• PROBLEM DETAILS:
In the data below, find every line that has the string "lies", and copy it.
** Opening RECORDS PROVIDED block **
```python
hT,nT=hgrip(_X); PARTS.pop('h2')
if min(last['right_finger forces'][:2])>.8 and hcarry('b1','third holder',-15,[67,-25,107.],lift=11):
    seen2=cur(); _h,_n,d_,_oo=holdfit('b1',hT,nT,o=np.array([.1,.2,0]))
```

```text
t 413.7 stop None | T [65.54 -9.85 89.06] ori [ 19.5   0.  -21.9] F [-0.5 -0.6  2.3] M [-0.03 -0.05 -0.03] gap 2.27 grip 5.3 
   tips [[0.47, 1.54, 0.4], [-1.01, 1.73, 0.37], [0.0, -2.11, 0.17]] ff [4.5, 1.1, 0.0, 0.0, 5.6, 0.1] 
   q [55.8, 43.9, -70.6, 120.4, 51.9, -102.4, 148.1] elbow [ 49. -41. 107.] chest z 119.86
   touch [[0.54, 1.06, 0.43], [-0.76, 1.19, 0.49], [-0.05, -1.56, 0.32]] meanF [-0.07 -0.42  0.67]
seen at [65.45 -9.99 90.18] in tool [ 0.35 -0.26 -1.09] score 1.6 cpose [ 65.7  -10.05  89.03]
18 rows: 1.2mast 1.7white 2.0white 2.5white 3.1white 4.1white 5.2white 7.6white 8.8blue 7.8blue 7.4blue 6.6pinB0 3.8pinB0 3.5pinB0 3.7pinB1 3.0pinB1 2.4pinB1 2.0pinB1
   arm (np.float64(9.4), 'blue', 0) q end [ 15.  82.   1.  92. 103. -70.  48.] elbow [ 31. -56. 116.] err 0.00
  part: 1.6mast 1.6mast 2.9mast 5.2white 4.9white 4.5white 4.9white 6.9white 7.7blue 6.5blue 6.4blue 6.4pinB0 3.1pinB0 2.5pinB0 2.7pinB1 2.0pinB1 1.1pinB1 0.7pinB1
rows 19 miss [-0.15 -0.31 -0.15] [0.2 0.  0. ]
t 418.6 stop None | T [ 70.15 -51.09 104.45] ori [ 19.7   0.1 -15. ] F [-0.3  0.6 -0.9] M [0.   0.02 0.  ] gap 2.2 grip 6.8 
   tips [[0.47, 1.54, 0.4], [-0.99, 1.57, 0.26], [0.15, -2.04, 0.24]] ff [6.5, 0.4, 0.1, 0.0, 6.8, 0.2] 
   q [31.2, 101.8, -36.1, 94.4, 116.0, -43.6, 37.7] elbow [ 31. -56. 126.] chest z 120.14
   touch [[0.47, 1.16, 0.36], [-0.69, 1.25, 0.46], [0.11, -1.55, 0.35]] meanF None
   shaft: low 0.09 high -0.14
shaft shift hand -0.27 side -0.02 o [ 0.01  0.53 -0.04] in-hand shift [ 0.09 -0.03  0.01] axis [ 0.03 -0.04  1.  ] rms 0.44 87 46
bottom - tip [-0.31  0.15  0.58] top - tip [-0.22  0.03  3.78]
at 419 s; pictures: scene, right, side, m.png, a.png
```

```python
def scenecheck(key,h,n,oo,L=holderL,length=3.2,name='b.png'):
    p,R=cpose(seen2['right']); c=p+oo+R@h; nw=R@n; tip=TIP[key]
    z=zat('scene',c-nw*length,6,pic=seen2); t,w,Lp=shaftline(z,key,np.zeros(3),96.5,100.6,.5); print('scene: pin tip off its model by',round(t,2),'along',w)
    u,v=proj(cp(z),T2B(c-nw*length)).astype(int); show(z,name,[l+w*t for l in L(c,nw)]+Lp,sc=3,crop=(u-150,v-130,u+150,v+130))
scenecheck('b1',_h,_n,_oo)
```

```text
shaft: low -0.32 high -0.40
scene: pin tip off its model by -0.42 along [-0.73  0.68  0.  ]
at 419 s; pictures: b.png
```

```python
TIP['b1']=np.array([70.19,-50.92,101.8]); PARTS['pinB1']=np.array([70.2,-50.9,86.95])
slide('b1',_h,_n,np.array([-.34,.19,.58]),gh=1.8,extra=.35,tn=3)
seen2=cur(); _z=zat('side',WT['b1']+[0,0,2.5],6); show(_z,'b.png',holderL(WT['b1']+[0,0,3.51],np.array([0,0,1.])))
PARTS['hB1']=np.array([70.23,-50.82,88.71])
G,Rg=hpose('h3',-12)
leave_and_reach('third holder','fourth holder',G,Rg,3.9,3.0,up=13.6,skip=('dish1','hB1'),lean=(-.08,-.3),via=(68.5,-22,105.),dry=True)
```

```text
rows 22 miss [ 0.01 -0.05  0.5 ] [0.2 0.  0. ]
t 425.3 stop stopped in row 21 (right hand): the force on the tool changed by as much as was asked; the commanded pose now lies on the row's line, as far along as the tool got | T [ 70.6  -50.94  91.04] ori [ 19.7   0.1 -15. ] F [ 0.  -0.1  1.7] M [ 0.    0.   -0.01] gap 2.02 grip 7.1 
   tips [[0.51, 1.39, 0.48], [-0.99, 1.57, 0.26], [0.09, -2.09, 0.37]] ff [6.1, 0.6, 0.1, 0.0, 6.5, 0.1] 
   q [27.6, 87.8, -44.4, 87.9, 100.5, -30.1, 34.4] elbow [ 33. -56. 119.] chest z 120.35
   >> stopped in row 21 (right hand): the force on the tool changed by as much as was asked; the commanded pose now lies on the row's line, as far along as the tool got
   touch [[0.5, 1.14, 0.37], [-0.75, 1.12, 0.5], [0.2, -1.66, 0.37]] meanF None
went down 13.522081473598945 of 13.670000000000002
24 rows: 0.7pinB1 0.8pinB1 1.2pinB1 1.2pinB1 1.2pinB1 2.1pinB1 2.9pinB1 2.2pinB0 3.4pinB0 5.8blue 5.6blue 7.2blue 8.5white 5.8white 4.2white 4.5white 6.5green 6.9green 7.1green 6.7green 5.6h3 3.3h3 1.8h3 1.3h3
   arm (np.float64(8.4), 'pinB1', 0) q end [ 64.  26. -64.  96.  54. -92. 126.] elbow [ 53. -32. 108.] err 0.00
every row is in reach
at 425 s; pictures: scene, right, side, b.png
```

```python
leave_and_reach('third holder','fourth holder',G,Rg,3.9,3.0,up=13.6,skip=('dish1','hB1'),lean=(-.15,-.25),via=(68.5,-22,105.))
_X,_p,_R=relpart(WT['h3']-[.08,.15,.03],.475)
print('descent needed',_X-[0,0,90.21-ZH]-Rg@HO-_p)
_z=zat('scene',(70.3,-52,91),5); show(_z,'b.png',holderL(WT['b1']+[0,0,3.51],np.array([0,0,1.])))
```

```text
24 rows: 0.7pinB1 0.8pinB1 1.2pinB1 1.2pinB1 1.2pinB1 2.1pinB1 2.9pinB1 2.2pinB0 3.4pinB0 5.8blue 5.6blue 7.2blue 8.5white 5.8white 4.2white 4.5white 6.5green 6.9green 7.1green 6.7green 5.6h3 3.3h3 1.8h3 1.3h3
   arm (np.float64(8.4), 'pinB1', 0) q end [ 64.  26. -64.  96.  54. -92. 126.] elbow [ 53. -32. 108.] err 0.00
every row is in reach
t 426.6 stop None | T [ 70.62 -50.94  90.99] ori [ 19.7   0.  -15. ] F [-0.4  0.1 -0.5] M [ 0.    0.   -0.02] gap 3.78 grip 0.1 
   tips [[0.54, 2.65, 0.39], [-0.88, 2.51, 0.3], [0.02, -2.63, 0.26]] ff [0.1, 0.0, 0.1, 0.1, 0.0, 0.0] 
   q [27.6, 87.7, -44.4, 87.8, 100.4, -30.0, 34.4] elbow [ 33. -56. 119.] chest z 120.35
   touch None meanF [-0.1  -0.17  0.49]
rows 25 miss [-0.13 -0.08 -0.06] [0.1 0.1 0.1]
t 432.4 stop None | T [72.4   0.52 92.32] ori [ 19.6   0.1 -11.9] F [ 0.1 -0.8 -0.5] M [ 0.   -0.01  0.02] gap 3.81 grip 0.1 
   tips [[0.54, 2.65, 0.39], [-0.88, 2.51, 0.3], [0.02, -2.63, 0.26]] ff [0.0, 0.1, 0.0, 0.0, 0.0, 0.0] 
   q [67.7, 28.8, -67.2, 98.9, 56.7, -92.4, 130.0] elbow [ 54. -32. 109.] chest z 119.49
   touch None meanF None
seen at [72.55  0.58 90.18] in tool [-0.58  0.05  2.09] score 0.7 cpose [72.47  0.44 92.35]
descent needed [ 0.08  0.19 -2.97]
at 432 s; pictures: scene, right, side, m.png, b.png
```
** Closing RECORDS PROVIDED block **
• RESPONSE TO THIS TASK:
t 425.3 stop stopped in row 21 (right hand): the force on the tool changed by as much as was asked; the commanded pose now lies on the row's line, as far along as the tool got | T [ 70.6  -50.94  91.04] ori [ 19.7   0.1 -15. ] F [ 0.  -0.1  1.7] M [ 0.    0.   -0.01] gap 2.02 grip 7.1 
   >> stopped in row 21 (right hand): the force on the tool changed by as much as was asked; the commanded pose now lies on the row's line, as far along as the tool got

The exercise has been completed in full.